Trudeau, qui a jeté les gants quelques fois la saison dernière, profite aussi du camp pour observer le travail de David Savard, un spécialiste pour bloquer des tirs.

«C’est le fun de passer du temps avec lui, de l’avoir dans mon équipe. C’est une super bonne personne. Quand il est sur la glace, j’essaie de regarder des petits trucs», a raconté celui qui a pris du galon en désavantage numérique à Laval.

La vitesse de Brandon Gignac

S’il y a un autre Québécois qui espère attirer les regards, c’est bien Brandon Gignac. Le meilleur pointeur du Rocket en 2023-2024 en vertu de 19 buts et 36 aides a goûté à la LNH en février dernier, inscrivant d’ailleurs son premier filet dans le circuit Bettman.
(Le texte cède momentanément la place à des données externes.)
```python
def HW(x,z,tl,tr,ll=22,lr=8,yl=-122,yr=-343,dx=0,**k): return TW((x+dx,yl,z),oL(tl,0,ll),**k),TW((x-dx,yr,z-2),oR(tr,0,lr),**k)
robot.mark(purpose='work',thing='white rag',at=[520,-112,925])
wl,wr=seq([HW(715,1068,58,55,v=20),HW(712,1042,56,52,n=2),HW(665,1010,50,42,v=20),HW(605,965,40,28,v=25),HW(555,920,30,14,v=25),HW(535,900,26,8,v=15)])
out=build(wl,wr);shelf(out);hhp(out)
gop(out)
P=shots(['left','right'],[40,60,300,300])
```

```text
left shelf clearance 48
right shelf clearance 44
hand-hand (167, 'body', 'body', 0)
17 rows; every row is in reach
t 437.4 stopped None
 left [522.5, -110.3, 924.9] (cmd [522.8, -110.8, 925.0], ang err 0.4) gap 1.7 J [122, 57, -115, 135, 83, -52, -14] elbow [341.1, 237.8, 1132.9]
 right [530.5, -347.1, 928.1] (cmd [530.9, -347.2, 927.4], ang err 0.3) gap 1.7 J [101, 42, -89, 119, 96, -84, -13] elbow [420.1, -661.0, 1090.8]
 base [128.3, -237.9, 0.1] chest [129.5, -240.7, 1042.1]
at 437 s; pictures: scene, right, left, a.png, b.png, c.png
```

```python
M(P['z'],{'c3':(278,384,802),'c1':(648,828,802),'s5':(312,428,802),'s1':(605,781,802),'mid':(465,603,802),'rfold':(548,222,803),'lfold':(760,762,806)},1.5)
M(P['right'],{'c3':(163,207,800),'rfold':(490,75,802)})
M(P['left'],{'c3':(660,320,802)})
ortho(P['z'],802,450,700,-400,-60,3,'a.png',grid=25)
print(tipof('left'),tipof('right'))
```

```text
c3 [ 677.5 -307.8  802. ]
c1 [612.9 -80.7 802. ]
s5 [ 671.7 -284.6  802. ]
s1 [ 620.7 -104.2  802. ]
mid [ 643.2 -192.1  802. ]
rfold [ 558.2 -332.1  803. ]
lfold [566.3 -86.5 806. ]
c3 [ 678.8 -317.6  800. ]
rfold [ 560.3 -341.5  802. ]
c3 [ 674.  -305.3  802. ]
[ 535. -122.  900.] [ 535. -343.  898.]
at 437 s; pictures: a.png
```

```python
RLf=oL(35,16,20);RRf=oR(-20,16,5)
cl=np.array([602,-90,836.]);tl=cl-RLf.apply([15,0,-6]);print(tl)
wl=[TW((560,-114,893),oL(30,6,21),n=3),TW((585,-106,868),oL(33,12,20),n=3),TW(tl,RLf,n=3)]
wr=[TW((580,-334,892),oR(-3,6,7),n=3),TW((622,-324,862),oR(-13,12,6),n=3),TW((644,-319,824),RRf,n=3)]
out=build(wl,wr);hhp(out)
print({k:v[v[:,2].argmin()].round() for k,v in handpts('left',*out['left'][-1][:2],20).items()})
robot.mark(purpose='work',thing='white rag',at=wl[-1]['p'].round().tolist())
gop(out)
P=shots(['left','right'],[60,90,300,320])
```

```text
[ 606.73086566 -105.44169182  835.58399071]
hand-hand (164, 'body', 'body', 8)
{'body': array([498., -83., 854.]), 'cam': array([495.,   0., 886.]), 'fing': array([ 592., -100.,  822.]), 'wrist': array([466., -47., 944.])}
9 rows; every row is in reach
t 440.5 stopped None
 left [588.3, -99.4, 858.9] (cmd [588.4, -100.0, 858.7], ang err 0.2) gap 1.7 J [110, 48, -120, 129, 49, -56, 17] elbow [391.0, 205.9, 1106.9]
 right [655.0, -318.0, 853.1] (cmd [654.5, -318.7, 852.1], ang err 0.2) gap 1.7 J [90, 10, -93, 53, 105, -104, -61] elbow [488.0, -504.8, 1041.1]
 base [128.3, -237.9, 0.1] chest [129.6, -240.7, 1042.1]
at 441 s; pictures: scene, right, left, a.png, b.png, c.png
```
«Je vais tout faire pour y retourner!» a promis l’attaquant de 26 ans.

Malgré qu’il ait été à l’origine de deux buts des Blancs vendredi et qu’il était l’un des patineurs les plus rapides sur la glace, Gignac passe souvent sous le radar.

«Dans ma carrière, je n’ai jamais vraiment eu les probabilités de mon bord. J’essaie de renverser la vapeur et de montrer à l’organisation que je suis capable de jouer dans cette ligue-là», a résumé le Repentignois.